March of the Celebrities: Too Many Stars to Take In

By Amy Argetsinger and Roxanne Roberts
Friday, March 7, 2008

Stars! Do they move in packs or something? They all show up here at the exact same time, triggering limo gridlock, a rush on Cafe Milano, and no end of hassle for professional stargazers. Example: Wednesday's star blitz, which forced us to bypass a German Embassy dinner with Henry Kissinger and an Al Franken fundraiser (sorry, man, you're a politician now; we got plenty of those).

Taking precedence: HBO's preview screening of its " John Adams" miniseries at the Cannon building, where Tom Hanks mingled with Nancy Pelosi and other reps. The leading man: Paul Giamatti of "Sideways." We sidled up to him in the press scrum. So -- as a kid, did you always dream of portraying the second president? "It's a great country when an Italian American boy from New Haven gets to play one of the Founding Fathers," he said. "I never expected to play any president, except maybe Grover Cleveland."

Mr. Hanks, why didn't you play John Adams? "I'm too tall," he said, going on to say how he was happy just to executive-produce the show. Well, if he were going to play a president, which would it be? "Hmm . . . Oh! I know! [Andrew] Jackson. Some guy we don't really know enough about. He kicked a lot of [behind], killed a lot of Indians, let drunks come into the White House and swing from the chandeliers."

Meanwhile, uptown at the Marriott Wardman Park, the National Association of Black Owned Broadcasters gala was poised to suffer a star power shortage, with honorees Nancy Wilson and Eartha Kitt backing out at the last minute (Wilson's husband is in the hospital; Kitt is said to be "not well"). No prob, though, just more spotlight for their fellow honorees to bask in: R&B star Ne-Yo, Oscar winner Louis Gossett Jr., and British actor Idris Elba -- best known for playing sexy, sensitive drug lord Stringer Bell on "The Wire" -- who lit up the pre-dinner press gaggle simply by walking in.

"He's so beautiful," sighed one reporter; another got too flustered to ask her only question: "Married?" (Apparently not, though he does have a daughter.) Elba told us he misses the show ("I didn't want to die, and I miss the paycheck") but seems to be doing fine: He's producing a reality series, and will soon star as Beyonce's husband in the film "Obsessed." Yeah, it's about a crazy female who stalks him.

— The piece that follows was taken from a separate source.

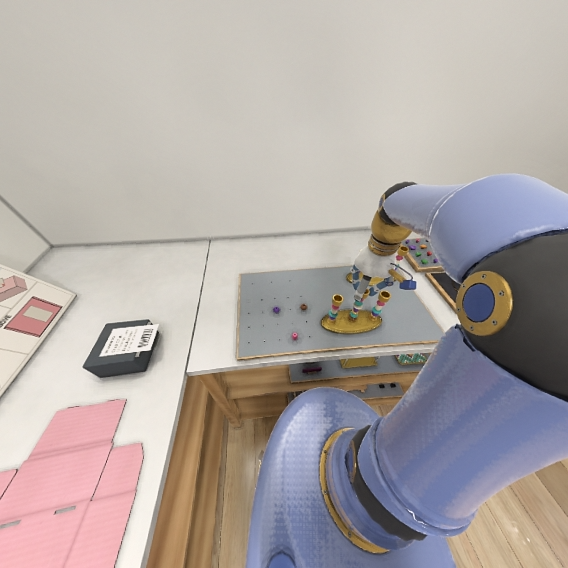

For Barry, 72 Candles and One Special Serenade

Marion Barry celebrated his 72nd birthday yesterday with a serenade by Vivica A. Fox (so . . . "Happy Birthday, Mr. Council member"?) at Anacostia High School. His colleagues at the Wilson Building dropped by his office for cake, and there's another party scheduled for the weekend.

Hey, Isn't That . . . ?

Russell Crowe showing up to meet a party of eight at fancy downtown Teatro Goldoni Wednesday night in sweat pants, T-shirt, blue-and-red jacket (though he did remove his ball cap before dining, thank you, and left his bodyguard outside). But the once-blustery Aussie star (here for a month to film "State of Play") charmed the heck out of everyone. When he asked the restaurant to play Dolly Parton's "Jolene" -- in honor of a Jolene at his table -- the maitre d' ran upstairs to download the tune from the Internet and played it for him three or four times. Earlier, Crowe chatted up some young lawyers at Nick's Riverside Grille in Georgetown. Can he possibly stay this nice through a full month in D.C.?

Jordan's King Abdullah and Queen Rania making the rounds in Georgetown Wednesday. The king (jacket, no tie) had dinner with a dozen Jordanian students in Morton's main dining room, causing major black SUV gridlock on the street; the queen spent about two hours shopping in Diesel.

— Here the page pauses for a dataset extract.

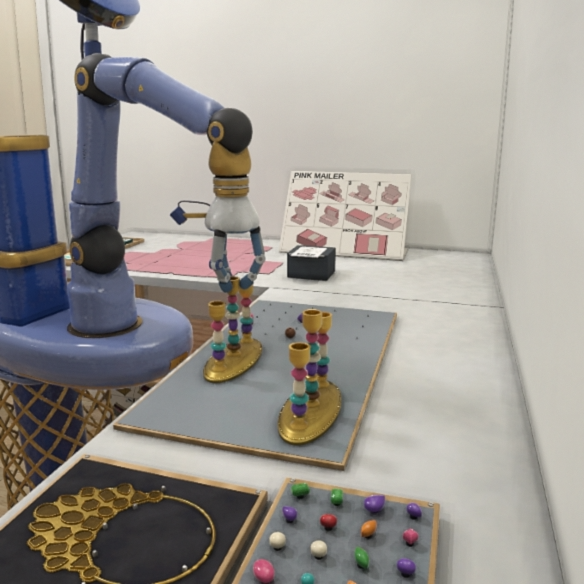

Patrick Swayze does have pancreatic cancer, but his doctor is denying that the actor has only weeks to live. "Patrick has a very limited amount of disease and he appears to be responding well to treatment thus far," Swayze's physician said in a statement released late Wednesday, adding that dire forecasts were "absolutely untrue. We are considerably more optimistic."